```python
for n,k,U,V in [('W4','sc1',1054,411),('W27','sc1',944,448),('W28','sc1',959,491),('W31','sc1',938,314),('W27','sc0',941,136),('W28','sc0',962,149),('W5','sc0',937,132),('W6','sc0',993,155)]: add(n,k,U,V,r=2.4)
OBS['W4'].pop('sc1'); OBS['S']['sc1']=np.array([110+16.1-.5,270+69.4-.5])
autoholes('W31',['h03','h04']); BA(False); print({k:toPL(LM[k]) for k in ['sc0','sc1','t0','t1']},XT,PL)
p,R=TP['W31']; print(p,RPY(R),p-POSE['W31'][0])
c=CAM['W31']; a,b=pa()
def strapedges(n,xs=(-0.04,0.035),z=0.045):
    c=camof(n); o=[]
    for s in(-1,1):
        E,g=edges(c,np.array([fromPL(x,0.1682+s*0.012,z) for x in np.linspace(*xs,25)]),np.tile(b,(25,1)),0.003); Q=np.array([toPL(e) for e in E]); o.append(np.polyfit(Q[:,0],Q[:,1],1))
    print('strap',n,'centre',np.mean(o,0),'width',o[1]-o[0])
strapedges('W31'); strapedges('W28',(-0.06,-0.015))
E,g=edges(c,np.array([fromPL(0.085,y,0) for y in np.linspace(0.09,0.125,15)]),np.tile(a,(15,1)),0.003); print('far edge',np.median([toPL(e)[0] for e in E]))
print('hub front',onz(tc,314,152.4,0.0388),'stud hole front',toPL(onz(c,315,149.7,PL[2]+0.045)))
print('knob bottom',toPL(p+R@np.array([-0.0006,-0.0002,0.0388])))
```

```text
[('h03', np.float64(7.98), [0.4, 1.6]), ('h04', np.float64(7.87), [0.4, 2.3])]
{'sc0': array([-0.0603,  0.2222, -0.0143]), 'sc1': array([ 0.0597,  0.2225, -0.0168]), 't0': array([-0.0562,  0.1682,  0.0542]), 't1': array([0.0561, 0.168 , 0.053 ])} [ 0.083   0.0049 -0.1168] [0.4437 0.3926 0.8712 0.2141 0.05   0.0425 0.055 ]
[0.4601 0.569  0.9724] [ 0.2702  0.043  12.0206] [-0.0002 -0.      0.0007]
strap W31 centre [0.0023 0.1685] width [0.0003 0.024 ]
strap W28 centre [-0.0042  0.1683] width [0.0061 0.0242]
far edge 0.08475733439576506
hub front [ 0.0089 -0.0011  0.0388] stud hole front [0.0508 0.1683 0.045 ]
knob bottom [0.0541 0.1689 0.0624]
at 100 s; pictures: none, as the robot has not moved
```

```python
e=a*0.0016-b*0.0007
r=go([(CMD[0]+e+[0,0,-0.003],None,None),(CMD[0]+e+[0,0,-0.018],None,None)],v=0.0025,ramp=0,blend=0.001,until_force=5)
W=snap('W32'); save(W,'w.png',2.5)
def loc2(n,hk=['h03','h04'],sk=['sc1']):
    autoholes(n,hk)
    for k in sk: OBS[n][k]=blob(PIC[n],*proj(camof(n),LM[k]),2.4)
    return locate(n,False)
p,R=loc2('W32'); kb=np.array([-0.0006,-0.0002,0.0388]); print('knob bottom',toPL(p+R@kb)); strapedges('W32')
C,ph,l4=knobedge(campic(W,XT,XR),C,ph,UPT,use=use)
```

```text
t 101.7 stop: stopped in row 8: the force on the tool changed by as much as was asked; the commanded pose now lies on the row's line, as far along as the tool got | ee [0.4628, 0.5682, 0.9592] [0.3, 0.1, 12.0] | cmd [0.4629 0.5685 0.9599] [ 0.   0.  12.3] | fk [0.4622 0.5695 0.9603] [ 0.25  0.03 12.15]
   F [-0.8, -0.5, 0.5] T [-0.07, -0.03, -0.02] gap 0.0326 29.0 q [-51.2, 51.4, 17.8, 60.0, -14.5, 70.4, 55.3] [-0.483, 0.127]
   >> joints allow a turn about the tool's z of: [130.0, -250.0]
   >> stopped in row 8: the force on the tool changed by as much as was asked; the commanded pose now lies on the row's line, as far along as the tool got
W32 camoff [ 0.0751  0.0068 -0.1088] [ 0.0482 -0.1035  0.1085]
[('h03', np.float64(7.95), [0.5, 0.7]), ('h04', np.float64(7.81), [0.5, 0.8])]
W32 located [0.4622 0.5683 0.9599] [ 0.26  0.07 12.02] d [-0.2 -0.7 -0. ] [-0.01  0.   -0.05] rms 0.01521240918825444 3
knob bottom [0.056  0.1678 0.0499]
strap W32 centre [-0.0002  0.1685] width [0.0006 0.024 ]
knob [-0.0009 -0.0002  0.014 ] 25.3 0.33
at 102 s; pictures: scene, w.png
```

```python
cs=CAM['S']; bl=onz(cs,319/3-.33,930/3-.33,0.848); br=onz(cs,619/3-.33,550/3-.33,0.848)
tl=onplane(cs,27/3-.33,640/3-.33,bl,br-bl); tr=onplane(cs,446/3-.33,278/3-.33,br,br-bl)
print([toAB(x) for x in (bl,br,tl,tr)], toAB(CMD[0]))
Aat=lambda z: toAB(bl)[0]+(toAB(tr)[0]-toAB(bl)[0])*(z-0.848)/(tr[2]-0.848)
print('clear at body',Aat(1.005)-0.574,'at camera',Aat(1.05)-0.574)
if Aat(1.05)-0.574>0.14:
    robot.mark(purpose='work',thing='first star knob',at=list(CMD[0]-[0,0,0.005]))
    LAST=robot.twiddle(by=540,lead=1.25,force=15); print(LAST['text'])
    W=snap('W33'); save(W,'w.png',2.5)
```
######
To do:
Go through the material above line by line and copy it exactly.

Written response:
```python
for n,k,U,V in [('W4','sc1',1054,411),('W27','sc1',944,448),('W28','sc1',959,491),('W31','sc1',938,314),('W27','sc0',941,136),('W28','sc0',962,149),('W5','sc0',937,132),('W6','sc0',993,155)]: add(n,k,U,V,r=2.4)
OBS['W4'].pop('sc1'); OBS['S']['sc1']=np.array([110+16.1-.5,270+69.4-.5])
autoholes('W31',['h03','h04']); BA(False); print({k:toPL(LM[k]) for k in ['sc0','sc1','t0','t1']},XT,PL)
p,R=TP['W31']; print(p,RPY(R),p-POSE['W31'][0])
c=CAM['W31']; a,b=pa()
def strapedges(n,xs=(-0.04,0.035),z=0.045):
    c=camof(n); o=[]
    for s in(-1,1):
        E,g=edges(c,np.array([fromPL(x,0.1682+s*0.012,z) for x in np.linspace(*xs,25)]),np.tile(b,(25,1)),0.003); Q=np.array([toPL(e) for e in E]); o.append(np.polyfit(Q[:,0],Q[:,1],1))
    print('strap',n,'centre',np.mean(o,0),'width',o[1]-o[0])
strapedges('W31'); strapedges('W28',(-0.06,-0.015))
E,g=edges(c,np.array([fromPL(0.085,y,0) for y in np.linspace(0.09,0.125,15)]),np.tile(a,(15,1)),0.003); print('far edge',np.median([toPL(e)[0] for e in E]))
print('hub front',onz(tc,314,152.4,0.0388),'stud hole front',toPL(onz(c,315,149.7,PL[2]+0.045)))
print('knob bottom',toPL(p+R@np.array([-0.0006,-0.0002,0.0388])))
```

```text
[('h03', np.float64(7.98), [0.4, 1.6]), ('h04', np.float64(7.87), [0.4, 2.3])]
{'sc0': array([-0.0603,  0.2222, -0.0143]), 'sc1': array([ 0.0597,  0.2225, -0.0168]), 't0': array([-0.0562,  0.1682,  0.0542]), 't1': array([0.0561, 0.168 , 0.053 ])} [ 0.083   0.0049 -0.1168] [0.4437 0.3926 0.8712 0.2141 0.05   0.0425 0.055 ]
[0.4601 0.569  0.9724] [ 0.2702  0.043  12.0206] [-0.0002 -0.      0.0007]
strap W31 centre [0.0023 0.1685] width [0.0003 0.024 ]
strap W28 centre [-0.0042  0.1683] width [0.0061 0.0242]
far edge 0.08475733439576506
hub front [ 0.0089 -0.0011  0.0388] stud hole front [0.0508 0.1683 0.045 ]
knob bottom [0.0541 0.1689 0.0624]
at 100 s; pictures: none, as the robot has not moved
```

```python
e=a*0.0016-b*0.0007
r=go([(CMD[0]+e+[0,0,-0.003],None,None),(CMD[0]+e+[0,0,-0.018],None,None)],v=0.0025,ramp=0,blend=0.001,until_force=5)
W=snap('W32'); save(W,'w.png',2.5)
def loc2(n,hk=['h03','h04'],sk=['sc1']):
    autoholes(n,hk)
    for k in sk: OBS[n][k]=blob(PIC[n],*proj(camof(n),LM[k]),2.4)
    return locate(n,False)
p,R=loc2('W32'); kb=np.array([-0.0006,-0.0002,0.0388]); print('knob bottom',toPL(p+R@kb)); strapedges('W32')
C,ph,l4=knobedge(campic(W,XT,XR),C,ph,UPT,use=use)
```

```text
t 101.7 stop: stopped in row 8: the force on the tool changed by as much as was asked; the commanded pose now lies on the row's line, as far along as the tool got | ee [0.4628, 0.5682, 0.9592] [0.3, 0.1, 12.0] | cmd [0.4629 0.5685 0.9599] [ 0.   0.  12.3] | fk [0.4622 0.5695 0.9603] [ 0.25  0.03 12.15]
   F [-0.8, -0.5, 0.5] T [-0.07, -0.03, -0.02] gap 0.0326 29.0 q [-51.2, 51.4, 17.8, 60.0, -14.5, 70.4, 55.3] [-0.483, 0.127]
   >> joints allow a turn about the tool's z of: [130.0, -250.0]
   >> stopped in row 8: the force on the tool changed by as much as was asked; the commanded pose now lies on the row's line, as far along as the tool got
W32 camoff [ 0.0751  0.0068 -0.1088] [ 0.0482 -0.1035  0.1085]
[('h03', np.float64(7.95), [0.5, 0.7]), ('h04', np.float64(7.81), [0.5, 0.8])]
W32 located [0.4622 0.5683 0.9599] [ 0.26  0.07 12.02] d [-0.2 -0.7 -0. ] [-0.01  0.   -0.05] rms 0.01521240918825444 3
knob bottom [0.056  0.1678 0.0499]
strap W32 centre [-0.0002  0.1685] width [0.0006 0.024 ]
knob [-0.0009 -0.0002  0.014 ] 25.3 0.33
at 102 s; pictures: scene, w.png
```

```python
cs=CAM['S']; bl=onz(cs,319/3-.33,930/3-.33,0.848); br=onz(cs,619/3-.33,550/3-.33,0.848)
tl=onplane(cs,27/3-.33,640/3-.33,bl,br-bl); tr=onplane(cs,446/3-.33,278/3-.33,br,br-bl)
print([toAB(x) for x in (bl,br,tl,tr)], toAB(CMD[0]))
Aat=lambda z: toAB(bl)[0]+(toAB(tr)[0]-toAB(bl)[0])*(z-0.848)/(tr[2]-0.848)
print('clear at body',Aat(1.005)-0.574,'at camera',Aat(1.05)-0.574)
if Aat(1.05)-0.574>0.14:
    robot.mark(purpose='work',thing='first star knob',at=list(CMD[0]-[0,0,0.005]))
    LAST=robot.twiddle(by=540,lead=1.25,force=15); print(LAST['text'])
    W=snap('W33'); save(W,'w.png',2.5)
```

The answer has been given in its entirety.